He. 13:2; 1:14 – «No os olvidéis de la hospitalidad, porque por ella algunos, sin saberlo, hospedaron ángeles… ¿no son todos los ángeles espíritus dedicados al servicio divino, enviados para ayudar a los que han de heredar la salvación?”
Miércoles 24 de octubre de 2018, ayer salí de Reanimación. Me siento agotada, confusa y desanimada. Hace tres días que nacieron mis hijas. El dolor se impone a la alegría que debería invadirme pensando en la posibilidad de poder abrazarlas por primera vez. No quiero recordar lo sucedido. Me siento ante el momento más vulnerable de mi vida. Las limitaciones físicas se igualan a las mentales y no encuentro fuerzas para remontar, y entonces, de pronto y sin esperarlo, él se hace presente con su bata blanca y una sonrisa en la cara.

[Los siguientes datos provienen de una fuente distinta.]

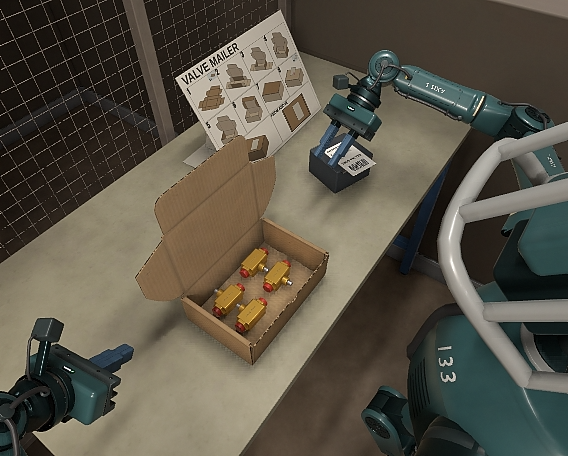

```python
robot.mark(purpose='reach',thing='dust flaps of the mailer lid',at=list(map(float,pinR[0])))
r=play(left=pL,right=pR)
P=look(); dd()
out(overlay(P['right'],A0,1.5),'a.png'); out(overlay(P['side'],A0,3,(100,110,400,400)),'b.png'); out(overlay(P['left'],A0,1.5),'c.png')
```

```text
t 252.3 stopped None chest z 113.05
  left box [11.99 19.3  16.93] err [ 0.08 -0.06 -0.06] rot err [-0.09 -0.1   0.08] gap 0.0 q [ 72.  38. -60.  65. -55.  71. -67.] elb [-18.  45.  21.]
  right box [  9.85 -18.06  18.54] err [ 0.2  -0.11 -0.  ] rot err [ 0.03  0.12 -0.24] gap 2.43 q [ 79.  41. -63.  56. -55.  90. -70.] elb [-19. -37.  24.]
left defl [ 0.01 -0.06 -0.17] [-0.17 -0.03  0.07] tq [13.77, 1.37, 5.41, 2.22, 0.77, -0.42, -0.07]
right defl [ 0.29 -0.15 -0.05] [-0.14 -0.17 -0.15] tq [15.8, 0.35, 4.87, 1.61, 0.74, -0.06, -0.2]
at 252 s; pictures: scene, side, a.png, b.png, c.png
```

El ángel aparece en mi historia, me toca, me sostiene, me alienta y me acompaña. En la soledad de mi espíritu vulnerable, saber que está ahí me hace sentir sostenida por misteriosas fuerzas eternas que me permiten recuperar el aliento y seguir adelante. “Vamos, tienes que verlas”, me dice confiado. No me veo capaz, pero él insiste en que puedo, y con la fuerza que solo el amor puede otorgar, me impulsa a recomponerme de nuevo. El ángel empuja mi silla de ruedas hasta llegar a la unidad de neonatos y él, como un espectador satisfecho, presencia el abrazo entre una mamá y sus dos tesoros. El encuentro más sanador.
¿Y si los ángeles que nos rodean llevan camiseta y pantalón? ¿Y si esos mismos ángeles caminan, sufren y sienten como nosotros? Ellos son queridos compañeros de viaje, hombros en los que llorar, abrazos en los que descansar, sonrisas que iluminan la oscuridad del alma. En momentos de inquietud inexplicables, al borde de la desesperación, faltos de recursos y vacíos de sentido, ellos, ángeles sin disfraces ni fachadas, vienen a restaurarnos la vida, curan nuestras heridas, reducen nuestras miserias con infinitas raciones de misericordia inmerecida y, como mensajeros de paz, traen a nuestro presente el amor de un Dios que no es indiferente al dolor, que cuida a través de manos amigas dispuestas a luchar a nuestro lado para recomponernos de nuevo. ¡Que amor más puro! la esencia misma del mensaje de Dios.
A nosotros nos toca hacer un cambio de perspectiva en nuestras situaciones límite. Resintonizar el corazón en medio del caos para descubrir esos regalos que Dios pone en nuestro camino, en momentos en los que querríamos pasar por la vida de puntillas, cómo si pudiéramos ahorrarnos el dolor, cómo si eso no formara parte de nuestra historia, cómo si el aprendizaje y el crecimiento vinieran de la nada. Cuando entregamos nuestro destino y decidimos, conscientes de la incertidumbre que eso supone, dejarnos en las manos del Dios todopoderoso, la perspectiva cambia, la gratitud aflora porque los ojos ven y el corazón siente el abrazo de nuestro Señor. Y es en ese instante cuando, de manera inesperada, miramos a nuestro alrededor y les vemos. Están ahí, son reales, existen. No hay que esforzarse para identificarlos, están cerca y tienen nombres y apellidos. Solo necesitamos dejarnos amar para saber a ciencia cierta que son ellos, ángeles visibles enviados por el cielo amparando, acompañando y alentando nuestro corazón débil y abatido.
Pero ¿Y si pudiéramos ser uno de ellos? ¿Y si prestáramos nuestro hombro para llorar, nuestro abrazo para descansar y regaláramos nuestra sonrisa para iluminar la oscuridad del alma? Amemos, amemos como Jesús amó. Hagamos presente su amor. Retémonos a ser ellos, grandes instrumentos de nuestro Dios. Ángeles sin disfraces, ni fachadas. Ángeles sin alas.
«Y Aquis respondió a David y dijo: Yo se que tú eres bueno ante mis ojos, como un ángel de Dios…» 1 Samuel 29:9
Dedicado a Sergio Martín Zamora, médico pediatra del Hospital Universitario y Politécnico La Fe de Valencia, quién hizo presente el amor de Dios en mi vida, y de qué manera. Y a vosotros, ángeles que me sostenéis tantas veces para recomponerme de nuevo.